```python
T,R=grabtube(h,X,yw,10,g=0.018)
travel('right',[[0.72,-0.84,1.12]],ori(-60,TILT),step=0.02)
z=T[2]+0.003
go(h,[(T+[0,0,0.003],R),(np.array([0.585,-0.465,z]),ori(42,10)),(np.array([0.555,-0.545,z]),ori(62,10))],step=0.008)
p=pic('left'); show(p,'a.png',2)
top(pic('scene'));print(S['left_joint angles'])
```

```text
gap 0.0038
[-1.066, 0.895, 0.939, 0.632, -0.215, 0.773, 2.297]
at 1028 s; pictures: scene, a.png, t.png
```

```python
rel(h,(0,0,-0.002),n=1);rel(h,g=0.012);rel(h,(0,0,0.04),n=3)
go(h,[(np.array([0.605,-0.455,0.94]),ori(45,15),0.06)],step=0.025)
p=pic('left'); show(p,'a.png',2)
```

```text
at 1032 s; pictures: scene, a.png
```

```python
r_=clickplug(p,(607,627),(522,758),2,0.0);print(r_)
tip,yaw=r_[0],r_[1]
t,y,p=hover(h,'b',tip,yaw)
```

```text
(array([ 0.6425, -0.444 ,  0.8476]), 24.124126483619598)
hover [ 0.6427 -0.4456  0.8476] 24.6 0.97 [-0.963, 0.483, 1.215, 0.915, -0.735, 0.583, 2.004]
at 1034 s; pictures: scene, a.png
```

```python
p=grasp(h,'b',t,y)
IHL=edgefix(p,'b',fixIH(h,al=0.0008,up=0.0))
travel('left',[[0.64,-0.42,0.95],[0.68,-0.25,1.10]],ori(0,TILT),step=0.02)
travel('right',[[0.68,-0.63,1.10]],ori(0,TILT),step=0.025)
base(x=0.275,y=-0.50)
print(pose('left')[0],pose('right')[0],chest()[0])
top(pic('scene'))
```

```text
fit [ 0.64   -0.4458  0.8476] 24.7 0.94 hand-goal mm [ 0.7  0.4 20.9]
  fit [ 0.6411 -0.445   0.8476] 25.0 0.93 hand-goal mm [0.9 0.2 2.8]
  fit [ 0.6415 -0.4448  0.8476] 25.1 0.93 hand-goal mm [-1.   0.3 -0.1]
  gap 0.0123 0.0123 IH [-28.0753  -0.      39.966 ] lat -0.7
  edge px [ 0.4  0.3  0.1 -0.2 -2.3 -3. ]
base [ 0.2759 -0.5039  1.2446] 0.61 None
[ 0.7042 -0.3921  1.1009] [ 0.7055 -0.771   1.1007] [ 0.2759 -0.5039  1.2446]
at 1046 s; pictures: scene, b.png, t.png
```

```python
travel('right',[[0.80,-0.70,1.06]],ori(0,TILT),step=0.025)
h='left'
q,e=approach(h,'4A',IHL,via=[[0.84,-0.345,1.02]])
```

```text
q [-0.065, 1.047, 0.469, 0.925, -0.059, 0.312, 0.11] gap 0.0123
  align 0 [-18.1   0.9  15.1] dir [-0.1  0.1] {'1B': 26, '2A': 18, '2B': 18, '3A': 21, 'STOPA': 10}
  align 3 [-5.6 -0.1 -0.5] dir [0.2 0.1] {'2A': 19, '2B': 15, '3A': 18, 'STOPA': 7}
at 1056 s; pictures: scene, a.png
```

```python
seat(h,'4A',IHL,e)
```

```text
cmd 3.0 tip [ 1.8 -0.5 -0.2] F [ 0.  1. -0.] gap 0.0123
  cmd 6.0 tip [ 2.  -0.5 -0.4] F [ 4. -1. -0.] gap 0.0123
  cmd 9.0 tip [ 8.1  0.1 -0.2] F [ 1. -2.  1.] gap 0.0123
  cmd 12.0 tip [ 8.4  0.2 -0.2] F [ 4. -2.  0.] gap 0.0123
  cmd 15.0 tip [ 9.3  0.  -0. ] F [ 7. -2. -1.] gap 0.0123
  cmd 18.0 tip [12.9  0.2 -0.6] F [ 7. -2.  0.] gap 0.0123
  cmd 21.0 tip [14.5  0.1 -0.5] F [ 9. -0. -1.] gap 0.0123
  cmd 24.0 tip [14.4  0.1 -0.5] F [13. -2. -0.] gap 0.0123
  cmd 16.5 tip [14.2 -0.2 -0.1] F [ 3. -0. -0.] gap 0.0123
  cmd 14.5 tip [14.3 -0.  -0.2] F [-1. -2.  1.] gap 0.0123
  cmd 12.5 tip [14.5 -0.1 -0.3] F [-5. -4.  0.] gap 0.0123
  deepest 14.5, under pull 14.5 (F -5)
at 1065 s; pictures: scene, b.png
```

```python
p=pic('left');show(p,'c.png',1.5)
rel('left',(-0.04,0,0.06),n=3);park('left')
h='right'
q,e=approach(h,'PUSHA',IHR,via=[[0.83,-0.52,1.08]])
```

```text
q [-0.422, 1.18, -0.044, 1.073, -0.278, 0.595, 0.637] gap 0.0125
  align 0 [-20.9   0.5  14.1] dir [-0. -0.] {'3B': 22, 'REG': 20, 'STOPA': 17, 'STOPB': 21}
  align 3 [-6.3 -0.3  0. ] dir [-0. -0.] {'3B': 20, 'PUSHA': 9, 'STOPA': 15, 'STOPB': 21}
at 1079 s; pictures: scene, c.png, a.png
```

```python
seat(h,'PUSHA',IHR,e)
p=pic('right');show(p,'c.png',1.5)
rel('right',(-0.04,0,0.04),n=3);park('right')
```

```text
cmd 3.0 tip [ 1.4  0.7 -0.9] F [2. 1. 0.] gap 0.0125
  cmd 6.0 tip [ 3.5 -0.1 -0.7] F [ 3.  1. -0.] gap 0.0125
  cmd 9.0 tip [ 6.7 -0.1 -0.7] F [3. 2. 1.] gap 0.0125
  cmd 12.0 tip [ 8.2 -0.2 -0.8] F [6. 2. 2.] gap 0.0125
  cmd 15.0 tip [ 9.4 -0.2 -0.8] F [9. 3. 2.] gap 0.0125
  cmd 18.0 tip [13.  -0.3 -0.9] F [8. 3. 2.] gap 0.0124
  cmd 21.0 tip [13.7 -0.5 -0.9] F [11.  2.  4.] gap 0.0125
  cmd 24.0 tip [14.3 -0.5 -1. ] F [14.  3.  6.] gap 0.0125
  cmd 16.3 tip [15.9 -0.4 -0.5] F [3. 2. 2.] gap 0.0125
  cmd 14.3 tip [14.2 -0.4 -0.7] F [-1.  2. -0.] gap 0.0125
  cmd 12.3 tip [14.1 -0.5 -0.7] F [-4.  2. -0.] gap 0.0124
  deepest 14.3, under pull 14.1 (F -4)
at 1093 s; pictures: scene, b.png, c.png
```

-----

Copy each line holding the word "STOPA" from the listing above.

  align 0 [-18.1   0.9  15.1] dir [-0.1  0.1] {'1B': 26, '2A': 18, '2B': 18, '3A': 21, 'STOPA': 10}
  align 3 [-5.6 -0.1 -0.5] dir [0.2 0.1] {'2A': 19, '2B': 15, '3A': 18, 'STOPA': 7}
  align 0 [-20.9   0.5  14.1] dir [-0. -0.] {'3B': 22, 'REG': 20, 'STOPA': 17, 'STOPB': 21}
  align 3 [-6.3 -0.3  0. ] dir [-0. -0.] {'3B': 20, 'PUSHA': 9, 'STOPA': 15, 'STOPB': 21}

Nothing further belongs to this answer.